St. Ives -This is one of my favorite Bronson movies, based on one of my favorite Ross Thomas novels (The Procane Chronicle by Ross Thomas writing under his Oliver Bleeck pseudonym). Bronson plays Raymond St. Ives, a professional go-between hired by an aging millionaire to get back his stolen diary. Said diary is important because it contains within its pages plans for the perfect robbery. The book is better than the movie as I recall, but Bronson gets to offset his crude appearance with a bit of class (His St. Ives has expensive tastes you see). Jacqueline Bissett also stars, and sexier than her is difficult to imagine.
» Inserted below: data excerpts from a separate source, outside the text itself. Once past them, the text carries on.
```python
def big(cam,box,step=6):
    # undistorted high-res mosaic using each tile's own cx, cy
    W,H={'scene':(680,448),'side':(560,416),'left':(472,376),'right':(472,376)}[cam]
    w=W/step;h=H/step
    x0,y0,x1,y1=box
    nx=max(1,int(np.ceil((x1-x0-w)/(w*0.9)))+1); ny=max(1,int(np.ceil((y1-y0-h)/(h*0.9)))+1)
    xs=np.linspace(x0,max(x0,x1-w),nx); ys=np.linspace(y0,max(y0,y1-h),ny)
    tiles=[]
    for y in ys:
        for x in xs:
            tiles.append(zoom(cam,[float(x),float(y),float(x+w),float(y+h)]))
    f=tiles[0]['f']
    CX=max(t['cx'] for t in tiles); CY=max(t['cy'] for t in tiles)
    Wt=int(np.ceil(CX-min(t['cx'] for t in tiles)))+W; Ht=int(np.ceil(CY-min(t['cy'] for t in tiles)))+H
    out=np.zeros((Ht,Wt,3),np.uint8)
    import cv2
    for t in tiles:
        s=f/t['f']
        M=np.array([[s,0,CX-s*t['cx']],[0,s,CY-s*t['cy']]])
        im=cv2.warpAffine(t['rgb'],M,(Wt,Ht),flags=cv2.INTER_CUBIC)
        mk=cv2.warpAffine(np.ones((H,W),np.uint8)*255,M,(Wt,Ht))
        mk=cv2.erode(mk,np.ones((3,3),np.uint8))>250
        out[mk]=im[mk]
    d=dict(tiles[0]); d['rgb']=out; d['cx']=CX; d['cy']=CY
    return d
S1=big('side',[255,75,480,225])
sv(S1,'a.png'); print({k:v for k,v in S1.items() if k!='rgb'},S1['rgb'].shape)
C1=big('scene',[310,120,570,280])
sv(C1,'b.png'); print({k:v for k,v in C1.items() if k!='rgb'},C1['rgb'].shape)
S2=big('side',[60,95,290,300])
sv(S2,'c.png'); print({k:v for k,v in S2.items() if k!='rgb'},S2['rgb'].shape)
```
The Essential Steve McQueen Collection -Woo hoo! Bullitt, Papillon, The Cincinatti Kid, and The Getaway. Combined with The Great Escape 2-Disc Collector's Edition you might have Man Movie Awesomeness to turn boys into men. As it is, the mere contemplation of the set makes this man geek out like a boy all over again. Oh, and Tom Horn and Never So Few are just gravy combined with the others in the set.

Ong Bak -I confess I've never seen this one before and can't even find the Special Uncut DVD version I bought. Anyway it looked cool, and at $13.95 was very affordable.

When I got to class everyone was interested in what I had bought. I showed them and discovered to my horror that excepting one other guy in class NO ONE HAD EVER SEEN A STEVE MCQUEEN MOVIE. They kind of knew who he was, sure, but that was it.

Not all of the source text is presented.